Un poème déjà assez ancien et tout à fait obsolète que je n’ai pas publié car j’étais hésitante quant au premier vers, dont l’irrégularité alexandrine choisie me semblait discutable. Comme je n’ai toujours pas tranché, tant pis, jetons les dés, et programme : un hémistiche de cinq syllabes exprimant l’urgence, un hémistiche de sept syllabes exprimant l’écrasement, et une métaphore filée livresque aux accents nocturnaux et arachnidéens un poil trop romantiques peut-être.
Je cherche partout, écrasée par ton silence,
La trace disparue de ta chère existence
Et les livres copieux dont je veux me repaître
Ne savent occuper nulle part de mon être.

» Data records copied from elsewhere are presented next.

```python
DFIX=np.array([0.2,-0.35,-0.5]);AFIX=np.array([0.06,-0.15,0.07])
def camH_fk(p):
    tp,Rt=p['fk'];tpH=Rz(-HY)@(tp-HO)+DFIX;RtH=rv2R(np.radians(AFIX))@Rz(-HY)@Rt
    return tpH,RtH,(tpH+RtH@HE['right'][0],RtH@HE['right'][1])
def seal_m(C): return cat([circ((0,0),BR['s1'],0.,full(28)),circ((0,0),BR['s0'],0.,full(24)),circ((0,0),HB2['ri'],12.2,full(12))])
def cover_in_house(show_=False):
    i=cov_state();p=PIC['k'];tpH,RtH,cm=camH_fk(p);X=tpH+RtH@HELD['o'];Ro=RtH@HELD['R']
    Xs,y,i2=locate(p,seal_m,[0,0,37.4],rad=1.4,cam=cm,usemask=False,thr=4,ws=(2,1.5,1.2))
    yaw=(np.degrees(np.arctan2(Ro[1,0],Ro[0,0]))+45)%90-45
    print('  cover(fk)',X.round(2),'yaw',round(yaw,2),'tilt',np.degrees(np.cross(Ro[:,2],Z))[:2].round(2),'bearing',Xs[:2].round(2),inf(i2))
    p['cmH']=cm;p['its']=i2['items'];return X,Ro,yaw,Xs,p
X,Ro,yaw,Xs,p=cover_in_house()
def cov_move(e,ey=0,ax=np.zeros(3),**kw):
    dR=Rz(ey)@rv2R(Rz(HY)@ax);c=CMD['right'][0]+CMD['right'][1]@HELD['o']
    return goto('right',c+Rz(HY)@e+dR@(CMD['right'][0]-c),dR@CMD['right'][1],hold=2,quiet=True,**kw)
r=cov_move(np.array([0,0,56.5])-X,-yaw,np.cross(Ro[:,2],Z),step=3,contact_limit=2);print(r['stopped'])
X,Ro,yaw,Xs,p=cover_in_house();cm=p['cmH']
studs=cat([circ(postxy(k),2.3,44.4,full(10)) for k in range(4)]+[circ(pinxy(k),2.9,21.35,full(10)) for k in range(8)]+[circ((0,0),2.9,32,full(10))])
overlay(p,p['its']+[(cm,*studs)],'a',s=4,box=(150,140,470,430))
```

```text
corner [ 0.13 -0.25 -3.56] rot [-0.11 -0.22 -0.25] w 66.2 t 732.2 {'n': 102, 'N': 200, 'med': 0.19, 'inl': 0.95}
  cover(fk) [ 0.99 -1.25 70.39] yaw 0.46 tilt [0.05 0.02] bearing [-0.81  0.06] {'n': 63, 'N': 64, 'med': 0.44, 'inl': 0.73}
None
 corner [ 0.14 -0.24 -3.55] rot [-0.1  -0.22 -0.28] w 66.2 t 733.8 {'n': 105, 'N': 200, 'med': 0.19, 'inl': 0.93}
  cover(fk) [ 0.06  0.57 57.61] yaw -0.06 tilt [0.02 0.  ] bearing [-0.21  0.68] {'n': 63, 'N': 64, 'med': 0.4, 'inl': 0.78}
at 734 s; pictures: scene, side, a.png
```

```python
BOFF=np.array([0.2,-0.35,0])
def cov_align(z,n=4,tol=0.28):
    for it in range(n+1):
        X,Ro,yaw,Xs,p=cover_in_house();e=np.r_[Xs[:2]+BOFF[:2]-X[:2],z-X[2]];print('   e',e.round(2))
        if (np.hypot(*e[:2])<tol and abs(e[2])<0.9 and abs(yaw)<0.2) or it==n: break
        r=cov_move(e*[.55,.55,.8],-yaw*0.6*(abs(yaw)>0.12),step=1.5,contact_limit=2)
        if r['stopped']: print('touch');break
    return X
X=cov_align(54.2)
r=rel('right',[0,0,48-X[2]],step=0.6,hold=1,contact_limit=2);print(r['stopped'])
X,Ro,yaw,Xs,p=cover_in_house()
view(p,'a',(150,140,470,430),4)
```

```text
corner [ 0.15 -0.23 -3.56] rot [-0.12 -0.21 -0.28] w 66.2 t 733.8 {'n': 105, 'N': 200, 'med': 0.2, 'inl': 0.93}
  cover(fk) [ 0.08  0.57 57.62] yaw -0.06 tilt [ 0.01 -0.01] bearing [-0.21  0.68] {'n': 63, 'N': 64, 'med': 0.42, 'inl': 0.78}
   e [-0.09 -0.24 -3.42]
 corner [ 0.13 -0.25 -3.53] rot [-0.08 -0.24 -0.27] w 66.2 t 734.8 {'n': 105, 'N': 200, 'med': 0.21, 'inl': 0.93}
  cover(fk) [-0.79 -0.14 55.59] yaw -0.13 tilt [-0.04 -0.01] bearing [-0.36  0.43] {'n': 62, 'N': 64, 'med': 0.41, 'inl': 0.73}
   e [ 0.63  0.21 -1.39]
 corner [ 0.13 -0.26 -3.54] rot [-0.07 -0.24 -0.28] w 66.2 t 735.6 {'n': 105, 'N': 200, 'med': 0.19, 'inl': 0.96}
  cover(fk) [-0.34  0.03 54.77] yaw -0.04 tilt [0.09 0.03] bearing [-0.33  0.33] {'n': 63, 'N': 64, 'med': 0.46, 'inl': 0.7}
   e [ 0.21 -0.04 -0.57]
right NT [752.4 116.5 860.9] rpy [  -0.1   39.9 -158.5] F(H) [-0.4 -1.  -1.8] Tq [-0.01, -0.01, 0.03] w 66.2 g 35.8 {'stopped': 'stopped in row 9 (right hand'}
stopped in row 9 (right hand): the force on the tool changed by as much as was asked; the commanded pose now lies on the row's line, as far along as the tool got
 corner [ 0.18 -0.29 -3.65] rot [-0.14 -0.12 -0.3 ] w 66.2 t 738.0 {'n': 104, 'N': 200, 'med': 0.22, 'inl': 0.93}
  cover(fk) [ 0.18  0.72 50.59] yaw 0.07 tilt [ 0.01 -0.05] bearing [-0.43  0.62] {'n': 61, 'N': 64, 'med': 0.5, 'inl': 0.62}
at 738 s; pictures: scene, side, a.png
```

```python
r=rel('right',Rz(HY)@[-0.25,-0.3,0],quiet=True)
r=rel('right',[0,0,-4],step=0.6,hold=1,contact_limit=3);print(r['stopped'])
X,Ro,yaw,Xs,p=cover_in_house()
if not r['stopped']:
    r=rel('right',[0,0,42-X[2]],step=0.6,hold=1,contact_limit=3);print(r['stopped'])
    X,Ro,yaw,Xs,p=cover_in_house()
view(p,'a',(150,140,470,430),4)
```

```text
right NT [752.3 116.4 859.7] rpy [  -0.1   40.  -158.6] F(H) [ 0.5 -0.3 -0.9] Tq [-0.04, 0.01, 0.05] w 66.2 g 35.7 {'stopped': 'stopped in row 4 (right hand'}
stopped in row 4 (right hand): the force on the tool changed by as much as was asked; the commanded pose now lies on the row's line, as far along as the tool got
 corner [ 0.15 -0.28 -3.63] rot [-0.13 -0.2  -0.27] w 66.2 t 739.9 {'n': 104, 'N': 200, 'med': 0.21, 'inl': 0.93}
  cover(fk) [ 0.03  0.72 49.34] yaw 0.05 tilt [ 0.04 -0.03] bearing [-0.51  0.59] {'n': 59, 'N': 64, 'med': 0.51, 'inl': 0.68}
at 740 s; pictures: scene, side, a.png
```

Alors avide j’ouvre, et pour ta voix entendre,
Une page qui peut devant moi te prétendre ;
Et puis pour te connaître explore encor, perdue
De pages blanches, plus, que ne veut ma berlue.
Es-tu ce livre ouvert, blanc, impalpable et vierge
Que couvre l’araignée de ses pattes légères
Pour déposer cachée des syllabes lunaires ?
Ou ce livre fermé, dont le loquet tenace
Garde quelque secret trop réel et fugace
Et qui m’échappe encore alors qu’il me submerge ?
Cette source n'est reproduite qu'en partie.